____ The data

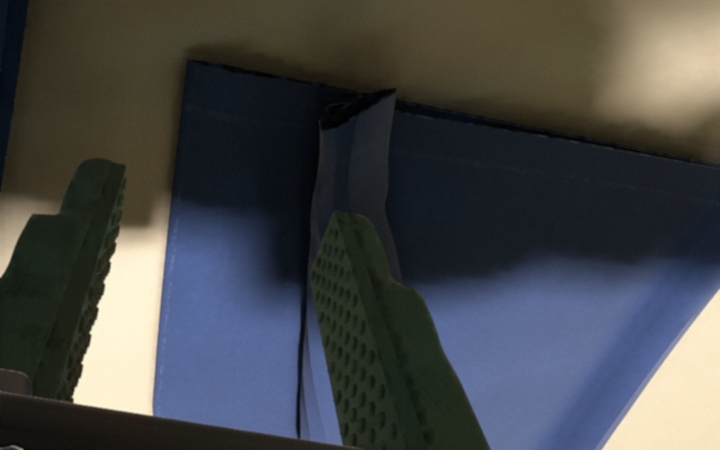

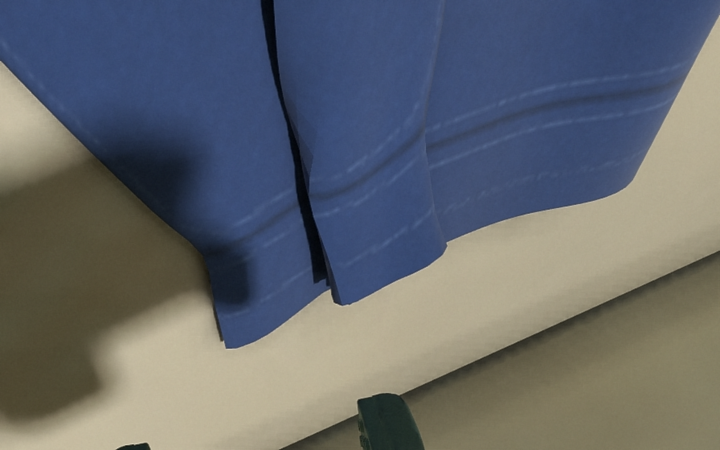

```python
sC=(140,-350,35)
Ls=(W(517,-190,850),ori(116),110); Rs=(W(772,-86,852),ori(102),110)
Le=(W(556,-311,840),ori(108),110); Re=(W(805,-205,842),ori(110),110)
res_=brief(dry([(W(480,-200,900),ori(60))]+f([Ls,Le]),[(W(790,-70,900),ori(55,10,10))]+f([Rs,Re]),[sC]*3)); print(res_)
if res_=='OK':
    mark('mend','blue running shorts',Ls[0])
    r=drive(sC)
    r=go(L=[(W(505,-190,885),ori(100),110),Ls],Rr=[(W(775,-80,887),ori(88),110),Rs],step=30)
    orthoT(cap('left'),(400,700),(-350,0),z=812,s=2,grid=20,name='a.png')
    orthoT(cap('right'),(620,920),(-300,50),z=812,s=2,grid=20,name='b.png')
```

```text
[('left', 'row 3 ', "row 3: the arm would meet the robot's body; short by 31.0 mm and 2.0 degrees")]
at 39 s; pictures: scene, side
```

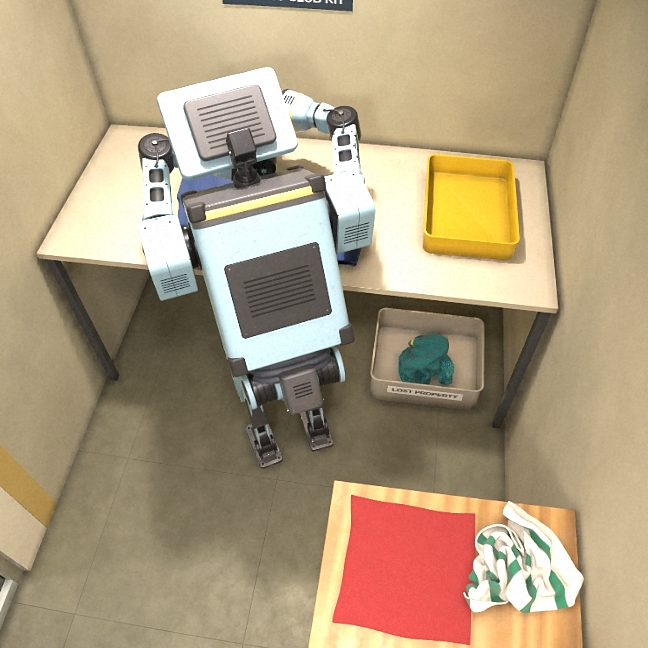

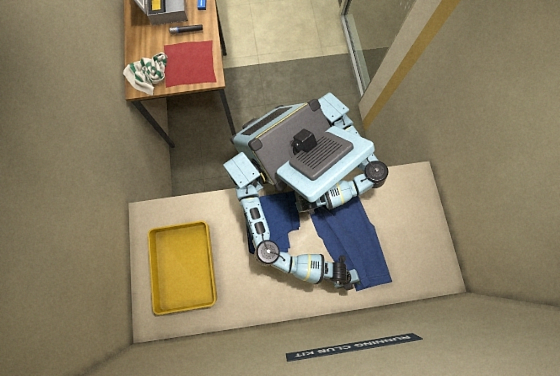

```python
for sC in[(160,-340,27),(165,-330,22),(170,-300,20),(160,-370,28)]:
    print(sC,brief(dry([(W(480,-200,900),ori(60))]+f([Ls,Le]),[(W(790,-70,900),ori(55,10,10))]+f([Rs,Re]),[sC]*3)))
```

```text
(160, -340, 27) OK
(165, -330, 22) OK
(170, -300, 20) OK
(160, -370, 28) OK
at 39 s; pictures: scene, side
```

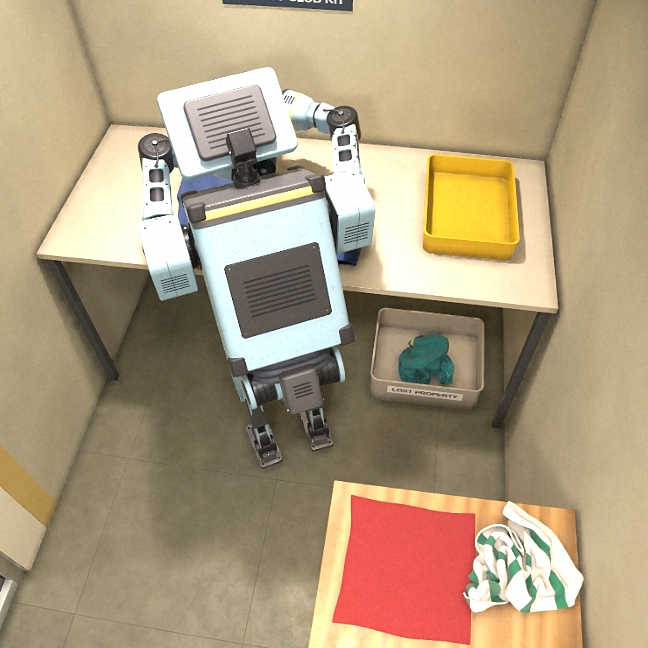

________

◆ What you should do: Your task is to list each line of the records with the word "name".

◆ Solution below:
    orthoT(cap('left'),(400,700),(-350,0),z=812,s=2,grid=20,name='a.png')
    orthoT(cap('right'),(620,920),(-300,50),z=812,s=2,grid=20,name='b.png')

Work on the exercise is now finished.